Mittlerweile öffne die Nachbarin nicht einmal mehr die Tür. «Es regt mich auf, abends nach Hause zu kommen und genau zu wissen, dass die Nachbarin meine Katze wieder in ihre Wohnung gelockt hat», sagt die Malerin. Zudem habe sie Angst, dass die Katze krank werde. «Weil sie nicht mehr nach Hause kommt, schaffe ich es auch nicht mehr, sie zur jährlichen Impfung zum Tierarzt zu bringen.»

«Emotional ist das eine kleine Tragödie»

Mit ihrem Problem steht Patrizia nicht allein da. Jährlich suchten rund 20 Besitzer in ihrem Verein Rat, weil ihre Katze fremdgefüttert werde, sagt Manuela Gutermann, Präsidentin des Vereins Katzenfreunde Schweiz. «Emotional sind solche Situationen für die Katzenbesitzer eine kleine Tragödie.» Schliesslich wüssten sie manchmal tagelang nicht, ob ihrem Tier etwas zugestossen sei. «Manchmal erblicken sie die Katzen nur per Zufall hinter dem Fenster irgendeines Wohnzimmers.»

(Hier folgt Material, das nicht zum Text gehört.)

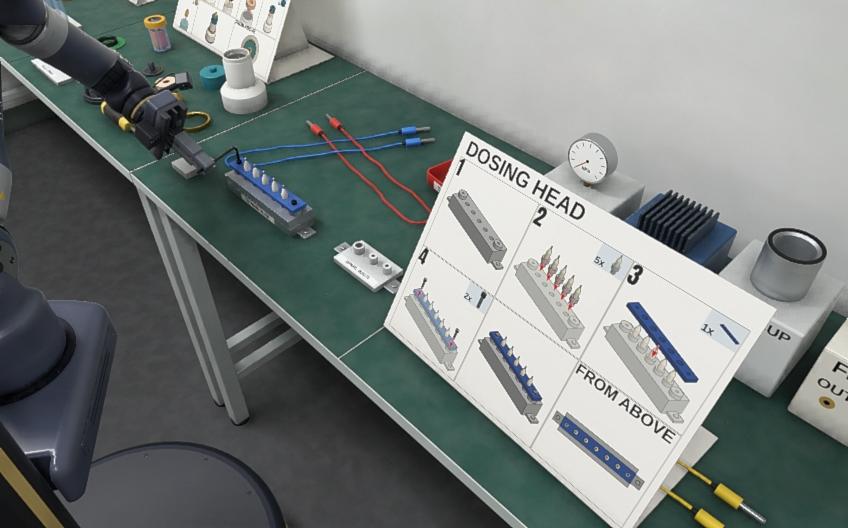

Bei der Stiftung für das Tier im Recht TIR sind dieses Jahr bereits zehn Anfragen in Zusammenhang mit Fremdfüttern eingegangen. «Während die einen Eigentümer dem Nachbarn den Hals umdrehen könnten, sind andere so verletzt, als wäre ihnen ein Familienmitglied entrissen worden», stellt Jeannine Eggler, rechtswissenschaftliche Mitarbeiterin bei TIR, fest.

Uneinsichtige Fremdfütterer

Laut Eggler setzen die Fremdfütterer manchmal «extreme Methoden» ein, um das Tier weiterhin an sich zu binden. «Sie streiten alles ab und verwischen etwa Spuren im Schnee.» Manuela Gutermann sagt, dass manche einfach uneinsichtig seien. «Dann wirkt nur noch eine Drohung mit der Polizei.»

Manchen Besitzern sei die Katze aber auch so viel wert, dass nur noch ein Umzug das Problem lösen könne. In einigen Fällen geben sich die Halter geschlagen. «Dann drücken sie der Nachbarin das Impfbüchlein der Katze in die Hand und geben ihr damit offiziell die Verantwortung für das Tier ab», so Gutermann.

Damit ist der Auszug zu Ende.